Op dit punt begon het offensief snelheid te verliezen, maar de Sovjets-partizanen waren nog niet bereid dit toe te geven. Op 12 december gaf het 1e Proletarische Korps bevelen voor de voortzetting, op de 14e. Volgens plan zouden twee Sovjet- en twee partizanendivisies aanvallen over een tien kilometer breed front tussen Berak en Sotin richting Vukovar. De resterende partizanen-eenheden moesten afleidingsaanvallen uitvoeren in hun sectoren. Dit fantasieloze plan, uitgevoerd door uitgeputte eenheden tegen een voorbereide tegenstander faalde volledig. Alle aanvallen werden afgeslagen door de Duitsers en de aanwezigheid van verse Duitse versterkingen was voelbaar. Tegen 18 december, na twee weken van bloedige gevechten, gingen de Sovjets en partizanen aan het Syrmische front over tot de verdediging.

Het 3e Oekraïense Front wilde geen volledig (weliswaar uitgeput) legerkorps gebonden hebben in een loopgravenoorlog aan een secundair front. Daarom werd besloten alle Sovjet eenheden uit Syrmië terug te trekken en te vervangen door het 1e Bulgaarse Leger (o.l.v. Vladimir Stoychev). Tito gaf op 17 december orders aan Dapčević om verplaatsingen door te voeren. De partizanen zouden vanaf dat moment verantwoordelijk zijn voor de sector van het front ten zuiden van de spoorlijn Ruma-Vinkovci en de Bulgaren ten noorden daarvan. Deze bewegingen zouden gereed moeten zijn tegen 22 december, om daarna nog een aanval op de Duitse Groene linie uit te kunnen voeren.

Het nieuwe offensief duurde zes dagen en eindigde in een duidelijke nederlaag. De twee Bulgaarse divisies (de 3e en 8e Infanteriedivisies) kwamen niet eens uit hun uitgangsstellingen. Tegen 27 december was het 34e Legerkorps z.b.V. er zelfs in geslaagd het garnizoen van Otok te ontzetten en de partizanen terug te drukken naar hun beginposities.

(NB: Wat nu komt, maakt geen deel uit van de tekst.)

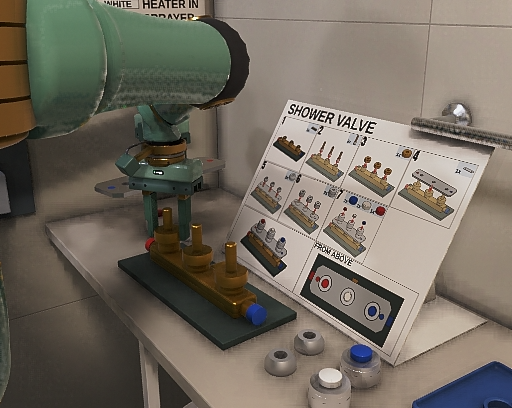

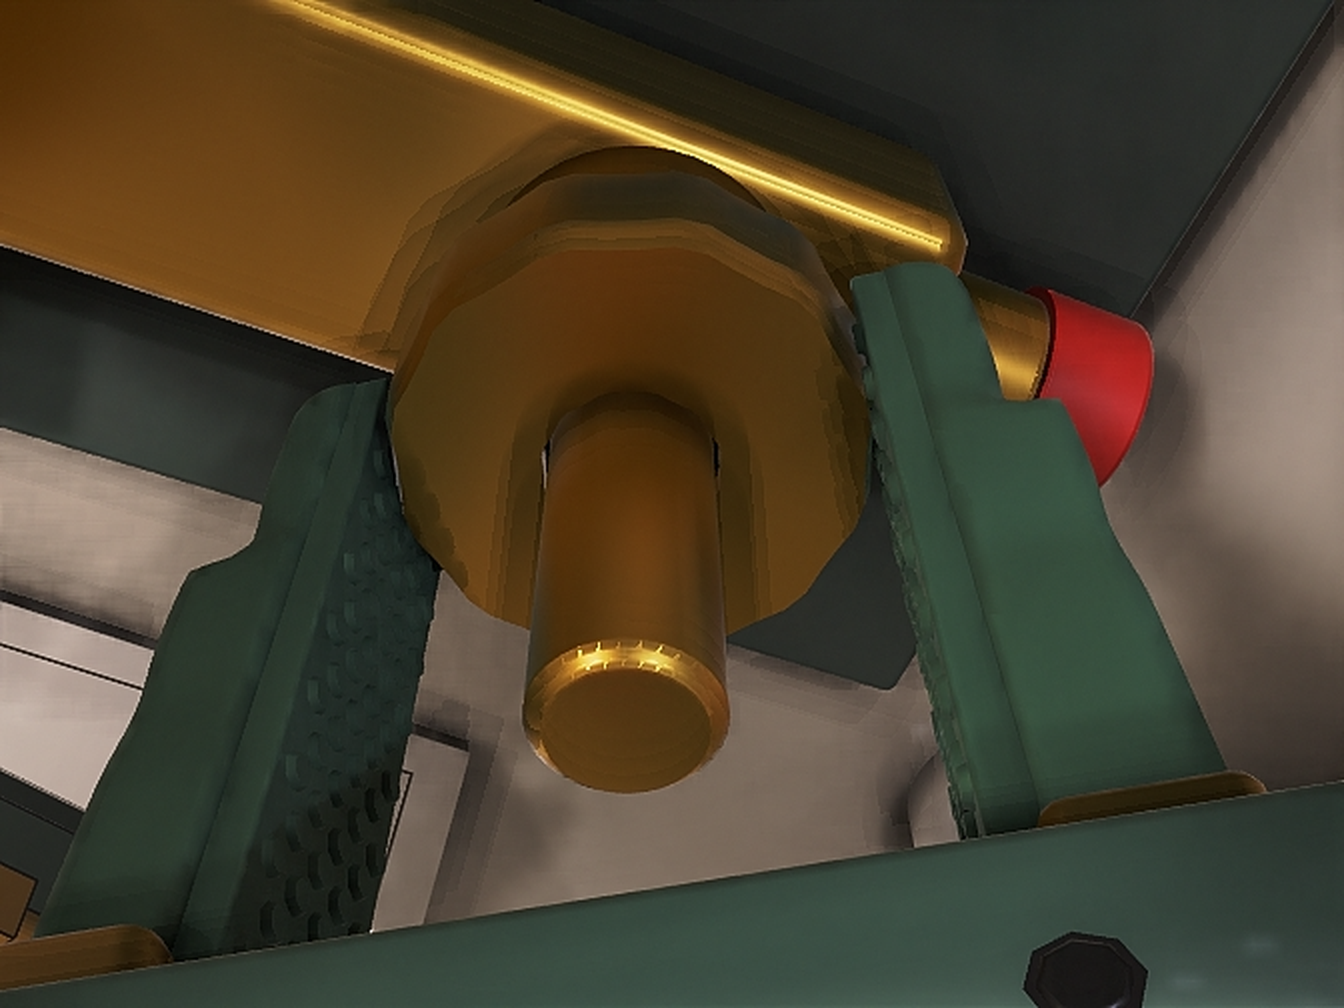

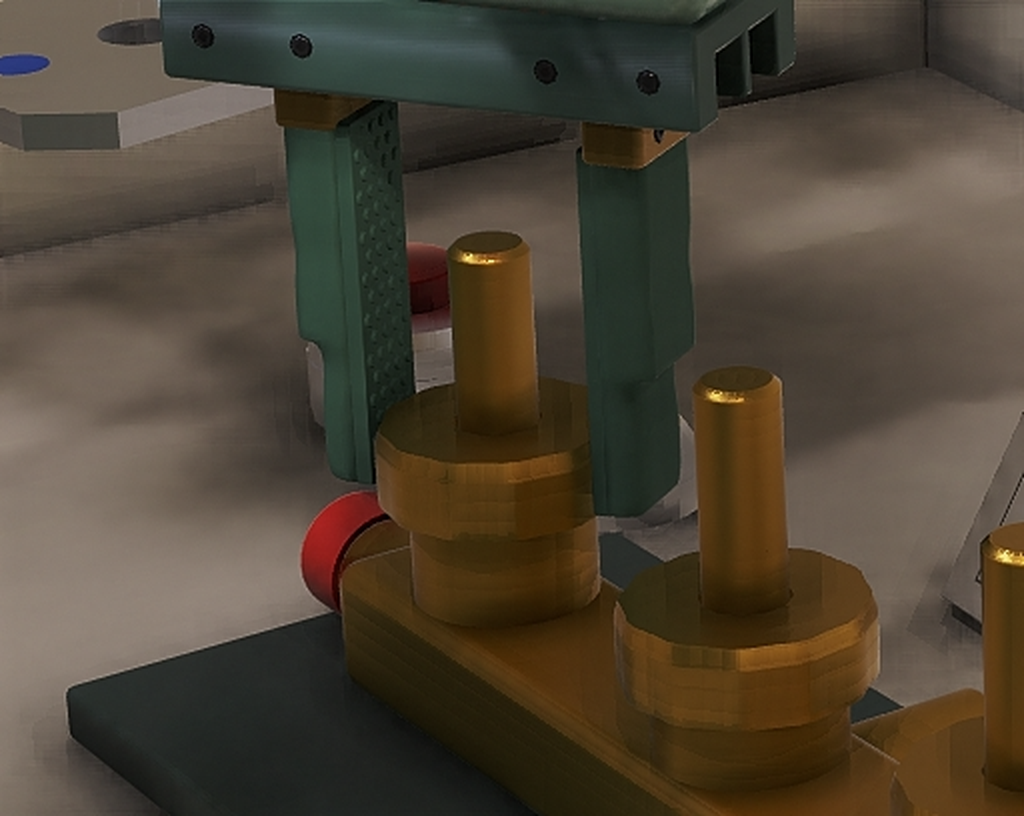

Nasleep[bewerken | brontekst bewerken]

Zware verliezen en laag moreel van de troepen dwongen het hoofdkwartier van het 1e Bulgaarse Leger om een verzoek in te dienen tot terugtrekking van dit front. Omdat dit samenviel met de wens van Tito om het 12e Korps terug te laten keren van Hongarije naar Joegoslavië, gaf Tolboechin op 28 december het groene licht om beide eenheden uit te wisselen. Op de laatste dag van 1944 gaf het 1e Proletarische Korps bevelen uit voor de overname van de Bulgaarse sector. De 1e Proletarische Divisie en 5e Krajina-divisie namen de frontlijn tussen Sotin en de Bosut over met de 11e Krajina-divisie in reserve rond Tovarnik. Van de Bosut tot de ondoordringbare bossen ten zuiden van Otok stond de nu gevaarlijk uitgerekte 21e Servische Divisie. Aan de Duitse kant was intussen de 118e Jägerdivisie vervangen door de 117e Jägerdivisie. Verder verzamelde de 41e Vestingsdivisie zich in het achterland rond Đakovo en waren grote delen van de 7. SS-Freiwilligen-Gebirgs-Division Prinz Eugen gearriveerd rond Brčko en Bijeljina.

Het 1e Proletarische Korps had zware verliezen geleden: 1.555 doden (waaronder 2 brigadecommandanten), 113 vermisten en 3.968 gewonden.